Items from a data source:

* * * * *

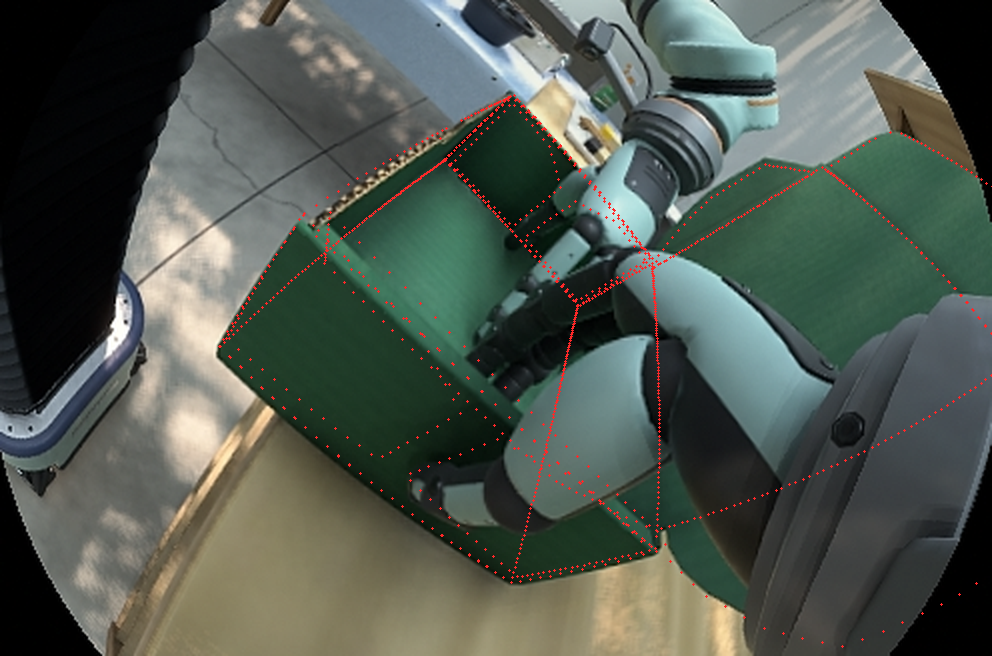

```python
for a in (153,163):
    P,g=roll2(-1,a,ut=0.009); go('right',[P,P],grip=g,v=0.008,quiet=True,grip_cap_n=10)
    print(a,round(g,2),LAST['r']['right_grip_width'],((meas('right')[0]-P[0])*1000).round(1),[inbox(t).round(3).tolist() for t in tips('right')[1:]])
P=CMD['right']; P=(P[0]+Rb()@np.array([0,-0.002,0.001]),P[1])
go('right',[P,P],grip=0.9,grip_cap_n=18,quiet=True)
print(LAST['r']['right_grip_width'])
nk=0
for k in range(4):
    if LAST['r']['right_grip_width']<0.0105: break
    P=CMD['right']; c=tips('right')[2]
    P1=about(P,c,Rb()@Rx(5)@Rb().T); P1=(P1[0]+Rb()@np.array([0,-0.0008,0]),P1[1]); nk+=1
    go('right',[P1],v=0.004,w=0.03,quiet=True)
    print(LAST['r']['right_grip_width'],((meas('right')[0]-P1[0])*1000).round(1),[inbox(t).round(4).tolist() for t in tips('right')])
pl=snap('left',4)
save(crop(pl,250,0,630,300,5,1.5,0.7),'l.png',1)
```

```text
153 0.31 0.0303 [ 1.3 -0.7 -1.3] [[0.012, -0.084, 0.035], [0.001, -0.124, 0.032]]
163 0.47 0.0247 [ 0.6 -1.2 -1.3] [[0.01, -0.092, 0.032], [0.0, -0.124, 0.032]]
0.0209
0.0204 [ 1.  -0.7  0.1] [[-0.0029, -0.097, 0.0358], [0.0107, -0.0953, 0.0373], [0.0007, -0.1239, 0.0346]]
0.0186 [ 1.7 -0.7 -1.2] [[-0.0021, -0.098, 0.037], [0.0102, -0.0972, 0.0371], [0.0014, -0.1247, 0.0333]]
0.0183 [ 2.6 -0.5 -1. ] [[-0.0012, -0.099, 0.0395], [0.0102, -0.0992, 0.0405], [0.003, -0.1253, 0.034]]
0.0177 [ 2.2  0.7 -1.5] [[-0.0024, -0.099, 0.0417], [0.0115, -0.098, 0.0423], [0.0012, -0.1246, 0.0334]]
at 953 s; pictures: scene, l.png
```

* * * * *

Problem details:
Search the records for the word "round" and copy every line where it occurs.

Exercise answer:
    print(a,round(g,2),LAST['r']['right_grip_width'],((meas('right')[0]-P[0])*1000).round(1),[inbox(t).round(3).tolist() for t in tips('right')[1:]])
    print(LAST['r']['right_grip_width'],((meas('right')[0]-P1[0])*1000).round(1),[inbox(t).round(4).tolist() for t in tips('right')])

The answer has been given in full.